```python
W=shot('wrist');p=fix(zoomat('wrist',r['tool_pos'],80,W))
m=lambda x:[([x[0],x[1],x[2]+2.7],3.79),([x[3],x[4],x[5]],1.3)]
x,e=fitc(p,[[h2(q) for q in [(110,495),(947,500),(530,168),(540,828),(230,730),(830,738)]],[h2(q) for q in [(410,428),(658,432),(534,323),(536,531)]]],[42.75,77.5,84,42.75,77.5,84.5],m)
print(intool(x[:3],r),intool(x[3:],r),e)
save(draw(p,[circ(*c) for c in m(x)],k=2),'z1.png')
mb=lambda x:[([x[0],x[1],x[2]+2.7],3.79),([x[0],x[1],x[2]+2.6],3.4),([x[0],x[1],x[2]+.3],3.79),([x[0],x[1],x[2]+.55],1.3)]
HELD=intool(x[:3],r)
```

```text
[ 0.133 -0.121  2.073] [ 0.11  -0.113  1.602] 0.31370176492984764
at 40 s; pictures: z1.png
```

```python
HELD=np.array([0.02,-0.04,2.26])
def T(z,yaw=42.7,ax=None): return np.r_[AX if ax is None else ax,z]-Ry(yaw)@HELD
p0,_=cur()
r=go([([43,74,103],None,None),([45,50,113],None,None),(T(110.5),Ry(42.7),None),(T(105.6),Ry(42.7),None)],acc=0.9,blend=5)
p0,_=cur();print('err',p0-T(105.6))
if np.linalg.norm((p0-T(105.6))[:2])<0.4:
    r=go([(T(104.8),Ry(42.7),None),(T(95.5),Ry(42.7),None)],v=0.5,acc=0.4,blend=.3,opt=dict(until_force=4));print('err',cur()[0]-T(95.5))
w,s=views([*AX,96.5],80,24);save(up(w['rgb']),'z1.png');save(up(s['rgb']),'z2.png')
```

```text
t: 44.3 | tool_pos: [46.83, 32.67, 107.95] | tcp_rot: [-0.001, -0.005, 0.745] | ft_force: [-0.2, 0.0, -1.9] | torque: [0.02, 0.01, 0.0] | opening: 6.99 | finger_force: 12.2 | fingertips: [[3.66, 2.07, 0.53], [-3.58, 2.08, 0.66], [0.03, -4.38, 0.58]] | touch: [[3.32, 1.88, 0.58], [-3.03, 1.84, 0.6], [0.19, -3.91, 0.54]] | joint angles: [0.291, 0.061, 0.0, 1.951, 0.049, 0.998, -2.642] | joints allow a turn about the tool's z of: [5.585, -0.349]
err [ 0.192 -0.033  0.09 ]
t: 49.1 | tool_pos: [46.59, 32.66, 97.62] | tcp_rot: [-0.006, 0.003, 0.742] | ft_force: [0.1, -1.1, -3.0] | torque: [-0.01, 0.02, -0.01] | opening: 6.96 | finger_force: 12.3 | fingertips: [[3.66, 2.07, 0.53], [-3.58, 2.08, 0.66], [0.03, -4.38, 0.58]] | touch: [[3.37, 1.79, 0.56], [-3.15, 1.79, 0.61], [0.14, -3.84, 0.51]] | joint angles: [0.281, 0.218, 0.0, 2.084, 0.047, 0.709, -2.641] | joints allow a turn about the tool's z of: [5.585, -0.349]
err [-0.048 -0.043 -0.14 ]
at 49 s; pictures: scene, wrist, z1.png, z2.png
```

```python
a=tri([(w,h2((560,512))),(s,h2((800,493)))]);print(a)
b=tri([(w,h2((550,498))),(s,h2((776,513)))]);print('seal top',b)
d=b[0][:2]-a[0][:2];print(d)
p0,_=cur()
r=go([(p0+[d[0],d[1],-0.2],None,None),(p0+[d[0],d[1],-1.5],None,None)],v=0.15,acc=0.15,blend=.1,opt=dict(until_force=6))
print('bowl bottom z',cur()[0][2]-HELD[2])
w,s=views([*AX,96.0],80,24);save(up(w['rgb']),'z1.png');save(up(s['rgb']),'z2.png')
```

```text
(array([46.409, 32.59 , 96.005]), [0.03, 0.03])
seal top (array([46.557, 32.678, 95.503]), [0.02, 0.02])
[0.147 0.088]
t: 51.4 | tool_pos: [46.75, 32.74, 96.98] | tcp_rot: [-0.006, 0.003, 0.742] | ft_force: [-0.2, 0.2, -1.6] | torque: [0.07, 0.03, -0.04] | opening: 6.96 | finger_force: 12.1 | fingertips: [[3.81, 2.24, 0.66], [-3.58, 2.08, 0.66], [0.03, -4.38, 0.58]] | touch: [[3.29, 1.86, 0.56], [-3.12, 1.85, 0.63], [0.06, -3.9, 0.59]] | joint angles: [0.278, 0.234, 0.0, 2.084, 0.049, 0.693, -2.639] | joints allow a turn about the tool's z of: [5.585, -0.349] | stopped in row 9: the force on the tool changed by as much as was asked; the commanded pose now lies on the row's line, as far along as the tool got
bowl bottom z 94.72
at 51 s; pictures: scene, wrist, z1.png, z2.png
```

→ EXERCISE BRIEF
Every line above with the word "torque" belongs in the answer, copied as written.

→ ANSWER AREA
t: 44.3 | tool_pos: [46.83, 32.67, 107.95] | tcp_rot: [-0.001, -0.005, 0.745] | ft_force: [-0.2, 0.0, -1.9] | torque: [0.02, 0.01, 0.0] | opening: 6.99 | finger_force: 12.2 | fingertips: [[3.66, 2.07, 0.53], [-3.58, 2.08, 0.66], [0.03, -4.38, 0.58]] | touch: [[3.32, 1.88, 0.58], [-3.03, 1.84, 0.6], [0.19, -3.91, 0.54]] | joint angles: [0.291, 0.061, 0.0, 1.951, 0.049, 0.998, -2.642] | joints allow a turn about the tool's z of: [5.585, -0.349]
t: 49.1 | tool_pos: [46.59, 32.66, 97.62] | tcp_rot: [-0.006, 0.003, 0.742] | ft_force: [0.1, -1.1, -3.0] | torque: [-0.01, 0.02, -0.01] | opening: 6.96 | finger_force: 12.3 | fingertips: [[3.66, 2.07, 0.53], [-3.58, 2.08, 0.66], [0.03, -4.38, 0.58]] | touch: [[3.37, 1.79, 0.56], [-3.15, 1.79, 0.61], [0.14, -3.84, 0.51]] | joint angles: [0.281, 0.218, 0.0, 2.084, 0.047, 0.709, -2.641] | joints allow a turn about the tool's z of: [5.585, -0.349]
t: 51.4 | tool_pos: [46.75, 32.74, 96.98] | tcp_rot: [-0.006, 0.003, 0.742] | ft_force: [-0.2, 0.2, -1.6] | torque: [0.07, 0.03, -0.04] | opening: 6.96 | finger_force: 12.1 | fingertips: [[3.81, 2.24, 0.66], [-3.58, 2.08, 0.66], [0.03, -4.38, 0.58]] | touch: [[3.29, 1.86, 0.56], [-3.12, 1.85, 0.63], [0.06, -3.9, 0.59]] | joint angles: [0.278, 0.234, 0.0, 2.084, 0.049, 0.693, -2.639] | joints allow a turn about the tool's z of: [5.585, -0.349] | stopped in row 9: the force on the tool changed by as much as was asked; the commanded pose now lies on the row's line, as far along as the tool got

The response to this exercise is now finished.